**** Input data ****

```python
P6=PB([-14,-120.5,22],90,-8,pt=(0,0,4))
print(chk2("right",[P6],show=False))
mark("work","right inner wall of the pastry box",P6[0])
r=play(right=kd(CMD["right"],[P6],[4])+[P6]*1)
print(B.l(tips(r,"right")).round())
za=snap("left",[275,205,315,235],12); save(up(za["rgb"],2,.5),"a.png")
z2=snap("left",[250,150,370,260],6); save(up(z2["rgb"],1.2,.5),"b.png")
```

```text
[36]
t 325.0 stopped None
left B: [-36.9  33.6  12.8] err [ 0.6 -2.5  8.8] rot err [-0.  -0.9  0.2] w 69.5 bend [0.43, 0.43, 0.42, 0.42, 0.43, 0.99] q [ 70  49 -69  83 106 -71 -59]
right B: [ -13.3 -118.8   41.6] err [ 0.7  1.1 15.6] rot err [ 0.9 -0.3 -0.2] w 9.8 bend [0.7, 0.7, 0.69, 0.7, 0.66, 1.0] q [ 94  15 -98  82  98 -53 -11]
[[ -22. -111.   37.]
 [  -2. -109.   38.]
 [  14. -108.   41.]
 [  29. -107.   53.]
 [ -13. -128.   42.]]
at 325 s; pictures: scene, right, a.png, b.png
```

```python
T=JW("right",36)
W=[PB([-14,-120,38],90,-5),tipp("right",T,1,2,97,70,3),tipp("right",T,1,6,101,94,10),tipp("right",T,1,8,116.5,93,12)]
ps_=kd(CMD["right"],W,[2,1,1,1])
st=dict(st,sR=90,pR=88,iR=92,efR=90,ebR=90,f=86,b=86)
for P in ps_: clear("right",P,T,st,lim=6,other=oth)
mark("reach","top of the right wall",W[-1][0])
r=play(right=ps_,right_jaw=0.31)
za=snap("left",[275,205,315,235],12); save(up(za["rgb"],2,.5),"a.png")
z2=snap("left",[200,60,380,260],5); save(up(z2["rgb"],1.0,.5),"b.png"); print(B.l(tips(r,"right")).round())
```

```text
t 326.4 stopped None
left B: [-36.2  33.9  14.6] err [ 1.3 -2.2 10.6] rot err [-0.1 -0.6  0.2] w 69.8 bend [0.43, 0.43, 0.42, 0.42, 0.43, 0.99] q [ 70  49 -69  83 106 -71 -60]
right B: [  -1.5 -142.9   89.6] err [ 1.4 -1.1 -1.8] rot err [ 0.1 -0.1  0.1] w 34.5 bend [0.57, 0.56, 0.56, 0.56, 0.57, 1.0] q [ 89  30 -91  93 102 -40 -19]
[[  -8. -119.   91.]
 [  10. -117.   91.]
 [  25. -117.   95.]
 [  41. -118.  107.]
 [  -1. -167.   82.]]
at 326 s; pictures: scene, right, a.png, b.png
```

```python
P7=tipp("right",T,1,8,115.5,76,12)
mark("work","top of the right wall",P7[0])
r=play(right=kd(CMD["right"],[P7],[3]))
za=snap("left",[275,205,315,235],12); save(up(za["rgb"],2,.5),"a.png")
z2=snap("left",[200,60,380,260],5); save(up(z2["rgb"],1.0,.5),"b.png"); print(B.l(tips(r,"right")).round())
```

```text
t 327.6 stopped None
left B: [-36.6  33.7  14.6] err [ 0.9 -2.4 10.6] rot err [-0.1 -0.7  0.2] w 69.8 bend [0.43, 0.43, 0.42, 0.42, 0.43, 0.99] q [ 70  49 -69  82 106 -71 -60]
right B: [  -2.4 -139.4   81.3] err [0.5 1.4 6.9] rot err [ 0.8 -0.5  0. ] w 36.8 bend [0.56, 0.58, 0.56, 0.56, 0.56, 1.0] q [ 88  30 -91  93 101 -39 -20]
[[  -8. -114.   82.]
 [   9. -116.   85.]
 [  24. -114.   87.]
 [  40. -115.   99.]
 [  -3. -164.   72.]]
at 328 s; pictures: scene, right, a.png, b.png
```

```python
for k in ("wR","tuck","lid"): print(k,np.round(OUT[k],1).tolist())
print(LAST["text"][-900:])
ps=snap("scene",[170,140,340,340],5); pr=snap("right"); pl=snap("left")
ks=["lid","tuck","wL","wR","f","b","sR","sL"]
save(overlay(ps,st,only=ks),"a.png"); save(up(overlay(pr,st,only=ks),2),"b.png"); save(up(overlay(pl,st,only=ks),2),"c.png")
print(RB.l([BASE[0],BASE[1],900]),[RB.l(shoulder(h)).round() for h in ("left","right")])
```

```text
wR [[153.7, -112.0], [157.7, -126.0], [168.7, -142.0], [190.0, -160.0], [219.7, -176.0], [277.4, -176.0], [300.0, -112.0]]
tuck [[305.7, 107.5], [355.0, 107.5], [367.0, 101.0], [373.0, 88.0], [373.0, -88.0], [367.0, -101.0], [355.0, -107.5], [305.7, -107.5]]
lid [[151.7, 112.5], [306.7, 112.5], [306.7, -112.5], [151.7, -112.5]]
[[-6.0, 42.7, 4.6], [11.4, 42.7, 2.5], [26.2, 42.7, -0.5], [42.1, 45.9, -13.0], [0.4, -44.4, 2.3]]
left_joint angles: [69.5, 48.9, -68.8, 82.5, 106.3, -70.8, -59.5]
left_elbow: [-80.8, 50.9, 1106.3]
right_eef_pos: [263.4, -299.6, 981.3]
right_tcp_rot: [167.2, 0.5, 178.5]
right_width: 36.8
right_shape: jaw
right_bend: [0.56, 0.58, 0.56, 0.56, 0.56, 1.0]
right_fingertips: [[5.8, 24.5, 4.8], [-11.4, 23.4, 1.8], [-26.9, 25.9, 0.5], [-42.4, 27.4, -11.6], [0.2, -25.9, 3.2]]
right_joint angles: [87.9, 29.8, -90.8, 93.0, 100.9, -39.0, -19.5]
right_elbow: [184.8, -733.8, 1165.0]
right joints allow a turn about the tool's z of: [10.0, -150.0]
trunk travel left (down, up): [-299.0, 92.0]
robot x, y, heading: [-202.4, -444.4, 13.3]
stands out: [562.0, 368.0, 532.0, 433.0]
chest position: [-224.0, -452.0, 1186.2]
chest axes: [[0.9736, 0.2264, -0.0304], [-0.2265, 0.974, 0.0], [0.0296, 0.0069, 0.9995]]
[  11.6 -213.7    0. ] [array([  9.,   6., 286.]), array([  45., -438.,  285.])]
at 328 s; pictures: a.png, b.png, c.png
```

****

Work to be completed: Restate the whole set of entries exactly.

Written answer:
```python
P6=PB([-14,-120.5,22],90,-8,pt=(0,0,4))
print(chk2("right",[P6],show=False))
mark("work","right inner wall of the pastry box",P6[0])
r=play(right=kd(CMD["right"],[P6],[4])+[P6]*1)
print(B.l(tips(r,"right")).round())
za=snap("left",[275,205,315,235],12); save(up(za["rgb"],2,.5),"a.png")
z2=snap("left",[250,150,370,260],6); save(up(z2["rgb"],1.2,.5),"b.png")
```

```text
[36]
t 325.0 stopped None
left B: [-36.9  33.6  12.8] err [ 0.6 -2.5  8.8] rot err [-0.  -0.9  0.2] w 69.5 bend [0.43, 0.43, 0.42, 0.42, 0.43, 0.99] q [ 70  49 -69  83 106 -71 -59]
right B: [ -13.3 -118.8   41.6] err [ 0.7  1.1 15.6] rot err [ 0.9 -0.3 -0.2] w 9.8 bend [0.7, 0.7, 0.69, 0.7, 0.66, 1.0] q [ 94  15 -98  82  98 -53 -11]
[[ -22. -111.   37.]
 [  -2. -109.   38.]
 [  14. -108.   41.]
 [  29. -107.   53.]
 [ -13. -128.   42.]]
at 325 s; pictures: scene, right, a.png, b.png
```

```python
T=JW("right",36)
W=[PB([-14,-120,38],90,-5),tipp("right",T,1,2,97,70,3),tipp("right",T,1,6,101,94,10),tipp("right",T,1,8,116.5,93,12)]
ps_=kd(CMD["right"],W,[2,1,1,1])
st=dict(st,sR=90,pR=88,iR=92,efR=90,ebR=90,f=86,b=86)
for P in ps_: clear("right",P,T,st,lim=6,other=oth)
mark("reach","top of the right wall",W[-1][0])
r=play(right=ps_,right_jaw=0.31)
za=snap("left",[275,205,315,235],12); save(up(za["rgb"],2,.5),"a.png")
z2=snap("left",[200,60,380,260],5); save(up(z2["rgb"],1.0,.5),"b.png"); print(B.l(tips(r,"right")).round())
```

```text
t 326.4 stopped None
left B: [-36.2  33.9  14.6] err [ 1.3 -2.2 10.6] rot err [-0.1 -0.6  0.2] w 69.8 bend [0.43, 0.43, 0.42, 0.42, 0.43, 0.99] q [ 70  49 -69  83 106 -71 -60]
right B: [  -1.5 -142.9   89.6] err [ 1.4 -1.1 -1.8] rot err [ 0.1 -0.1  0.1] w 34.5 bend [0.57, 0.56, 0.56, 0.56, 0.57, 1.0] q [ 89  30 -91  93 102 -40 -19]
[[  -8. -119.   91.]
 [  10. -117.   91.]
 [  25. -117.   95.]
 [  41. -118.  107.]
 [  -1. -167.   82.]]
at 326 s; pictures: scene, right, a.png, b.png
```

```python
P7=tipp("right",T,1,8,115.5,76,12)
mark("work","top of the right wall",P7[0])
r=play(right=kd(CMD["right"],[P7],[3]))
za=snap("left",[275,205,315,235],12); save(up(za["rgb"],2,.5),"a.png")
z2=snap("left",[200,60,380,260],5); save(up(z2["rgb"],1.0,.5),"b.png"); print(B.l(tips(r,"right")).round())
```

```text
t 327.6 stopped None
left B: [-36.6  33.7  14.6] err [ 0.9 -2.4 10.6] rot err [-0.1 -0.7  0.2] w 69.8 bend [0.43, 0.43, 0.42, 0.42, 0.43, 0.99] q [ 70  49 -69  82 106 -71 -60]
right B: [  -2.4 -139.4   81.3] err [0.5 1.4 6.9] rot err [ 0.8 -0.5  0. ] w 36.8 bend [0.56, 0.58, 0.56, 0.56, 0.56, 1.0] q [ 88  30 -91  93 101 -39 -20]
[[  -8. -114.   82.]
 [   9. -116.   85.]
 [  24. -114.   87.]
 [  40. -115.   99.]
 [  -3. -164.   72.]]
at 328 s; pictures: scene, right, a.png, b.png
```

```python
for k in ("wR","tuck","lid"): print(k,np.round(OUT[k],1).tolist())
print(LAST["text"][-900:])
ps=snap("scene",[170,140,340,340],5); pr=snap("right"); pl=snap("left")
ks=["lid","tuck","wL","wR","f","b","sR","sL"]
save(overlay(ps,st,only=ks),"a.png"); save(up(overlay(pr,st,only=ks),2),"b.png"); save(up(overlay(pl,st,only=ks),2),"c.png")
print(RB.l([BASE[0],BASE[1],900]),[RB.l(shoulder(h)).round() for h in ("left","right")])
```

```text
wR [[153.7, -112.0], [157.7, -126.0], [168.7, -142.0], [190.0, -160.0], [219.7, -176.0], [277.4, -176.0], [300.0, -112.0]]
tuck [[305.7, 107.5], [355.0, 107.5], [367.0, 101.0], [373.0, 88.0], [373.0, -88.0], [367.0, -101.0], [355.0, -107.5], [305.7, -107.5]]
lid [[151.7, 112.5], [306.7, 112.5], [306.7, -112.5], [151.7, -112.5]]
[[-6.0, 42.7, 4.6], [11.4, 42.7, 2.5], [26.2, 42.7, -0.5], [42.1, 45.9, -13.0], [0.4, -44.4, 2.3]]
left_joint angles: [69.5, 48.9, -68.8, 82.5, 106.3, -70.8, -59.5]
left_elbow: [-80.8, 50.9, 1106.3]
right_eef_pos: [263.4, -299.6, 981.3]
right_tcp_rot: [167.2, 0.5, 178.5]
right_width: 36.8
right_shape: jaw
right_bend: [0.56, 0.58, 0.56, 0.56, 0.56, 1.0]
right_fingertips: [[5.8, 24.5, 4.8], [-11.4, 23.4, 1.8], [-26.9, 25.9, 0.5], [-42.4, 27.4, -11.6], [0.2, -25.9, 3.2]]
right_joint angles: [87.9, 29.8, -90.8, 93.0, 100.9, -39.0, -19.5]
right_elbow: [184.8, -733.8, 1165.0]
right joints allow a turn about the tool's z of: [10.0, -150.0]
trunk travel left (down, up): [-299.0, 92.0]
robot x, y, heading: [-202.4, -444.4, 13.3]
stands out: [562.0, 368.0, 532.0, 433.0]
chest position: [-224.0, -452.0, 1186.2]
chest axes: [[0.9736, 0.2264, -0.0304], [-0.2265, 0.974, 0.0], [0.0296, 0.0069, 0.9995]]
[  11.6 -213.7    0. ] [array([  9.,   6., 286.]), array([  45., -438.,  285.])]
at 328 s; pictures: a.png, b.png, c.png
```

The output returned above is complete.